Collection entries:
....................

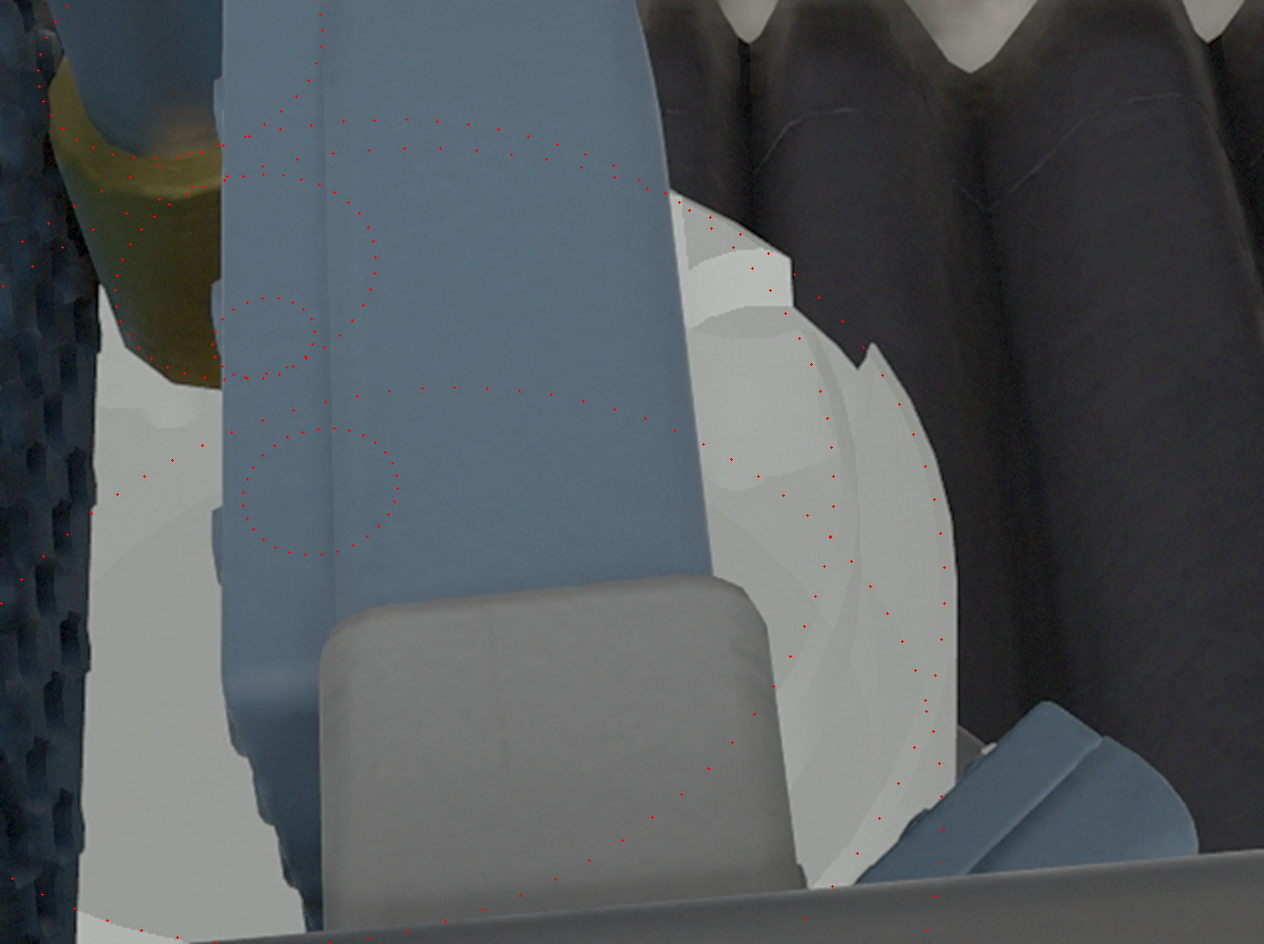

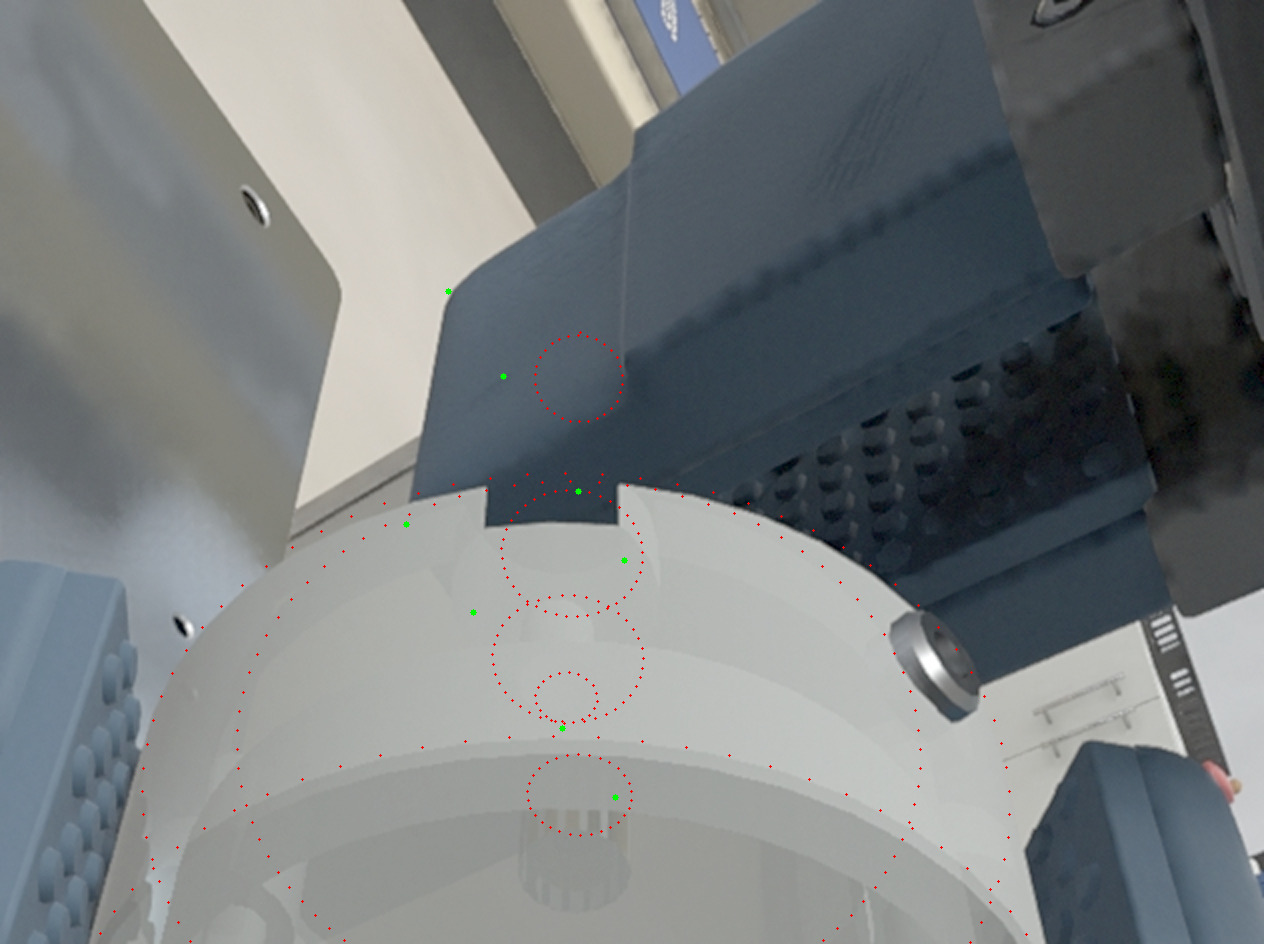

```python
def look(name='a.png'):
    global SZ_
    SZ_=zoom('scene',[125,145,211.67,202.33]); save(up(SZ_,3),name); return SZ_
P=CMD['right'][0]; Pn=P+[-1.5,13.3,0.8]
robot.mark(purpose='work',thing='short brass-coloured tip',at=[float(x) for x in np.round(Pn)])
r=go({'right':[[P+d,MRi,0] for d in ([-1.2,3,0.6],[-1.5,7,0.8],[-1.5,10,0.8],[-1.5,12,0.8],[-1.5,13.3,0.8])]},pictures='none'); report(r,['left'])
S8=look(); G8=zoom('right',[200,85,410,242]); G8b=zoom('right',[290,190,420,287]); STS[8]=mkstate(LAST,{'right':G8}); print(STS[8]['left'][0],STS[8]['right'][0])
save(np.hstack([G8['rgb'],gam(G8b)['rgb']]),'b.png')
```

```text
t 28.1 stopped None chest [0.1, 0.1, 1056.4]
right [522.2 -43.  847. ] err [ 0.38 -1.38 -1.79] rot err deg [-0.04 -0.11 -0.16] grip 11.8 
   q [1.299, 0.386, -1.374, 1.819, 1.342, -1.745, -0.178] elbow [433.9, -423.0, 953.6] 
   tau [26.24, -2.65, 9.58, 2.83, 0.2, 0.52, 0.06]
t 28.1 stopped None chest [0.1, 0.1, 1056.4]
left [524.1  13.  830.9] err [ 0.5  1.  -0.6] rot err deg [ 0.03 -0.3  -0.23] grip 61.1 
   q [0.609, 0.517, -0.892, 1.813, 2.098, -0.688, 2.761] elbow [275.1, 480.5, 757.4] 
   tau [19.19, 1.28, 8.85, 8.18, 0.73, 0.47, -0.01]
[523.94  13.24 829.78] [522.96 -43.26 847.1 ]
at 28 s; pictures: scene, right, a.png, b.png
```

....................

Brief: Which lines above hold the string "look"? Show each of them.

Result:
def look(name='a.png'):
S8=look(); G8=zoom('right',[200,85,410,242]); G8b=zoom('right',[290,190,420,287]); STS[8]=mkstate(LAST,{'right':G8}); print(STS[8]['left'][0],STS[8]['right'][0])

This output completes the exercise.